= Sharin Anderson =

Australian musician, singer, & songwriter (born 1959)

Sharin Anderson (born 26 October 1959) is an Australian singer, guitarist, songwriter, and artist from the outer northern suburbs of Melbourne.

==Early life==
Anderson was born in Ivanhoe, Victoria and grew up in the Montmorency area attending Briar Hill Primary School and Eltham High School.

Between 1967 and 1973, Sharin studied guitar with Wally Johnson. She started song writing and performing while in High School in school concerts and talent quests as well as solo performances at Melbourne venues such as The Outpost Inn. In 1975, she became backing vocalist with "The Salters Rush Blues Band".

==Career==
After leaving school in 1976, she worked at gigs and a variety of jobs including waitress at Panton Hill Hotel and running a clothing and gift shop in Northcote. In 1977, she began to be given lead vocal parts while working with "Overproof & The Distiller Sisters".

In 1978, she joined with some former members of the Eltham band, "Reuben Tice" to form "The Sharin Anderson Band" and began performing at Melbourne venues such as "Marijuhana House", "Christmas Hills Festival", and "Movement Against Uranium Mining" benefit concerts.

From 1982 to 1986, Anderson performed with the Sharin Anderson Band as well as solo gigs and work with a range of Melbourne bands including "The Perfect Hosts" (backing vocals), "The Robbie Greig Band" (backing vocals), "The Connection" (lead & backing vocals), "Bluey" (main vocals), "The Motown Jackets" (main vocals).

In 1986, Anderson formed "Hey Gringo" and performed originals and covers at venues such as The Cricketers Arms, Panton Hill Hotel and St Andrews Hotel.

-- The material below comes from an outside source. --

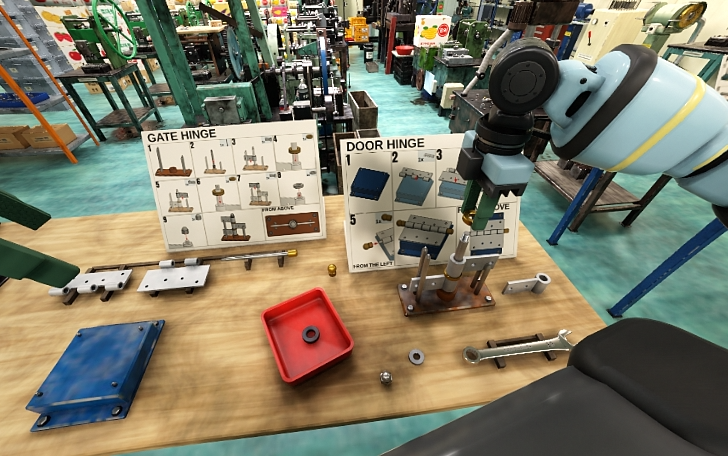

In 1988, Sharin modelled for the painter Clifton Pugh whom she had met through her work at the Panton Hill Hotel where he was a regular patron. In gratitude, Shane Pugh (Clifton's son) gave her one of the limited edition colour etchings of the work in which she appeared – "Leda and the Swan 1" (1989). Sharin also modelled several times during 1988–1989 for Rick Amor and Prue Acton at Pugh's property, Dunmoochin.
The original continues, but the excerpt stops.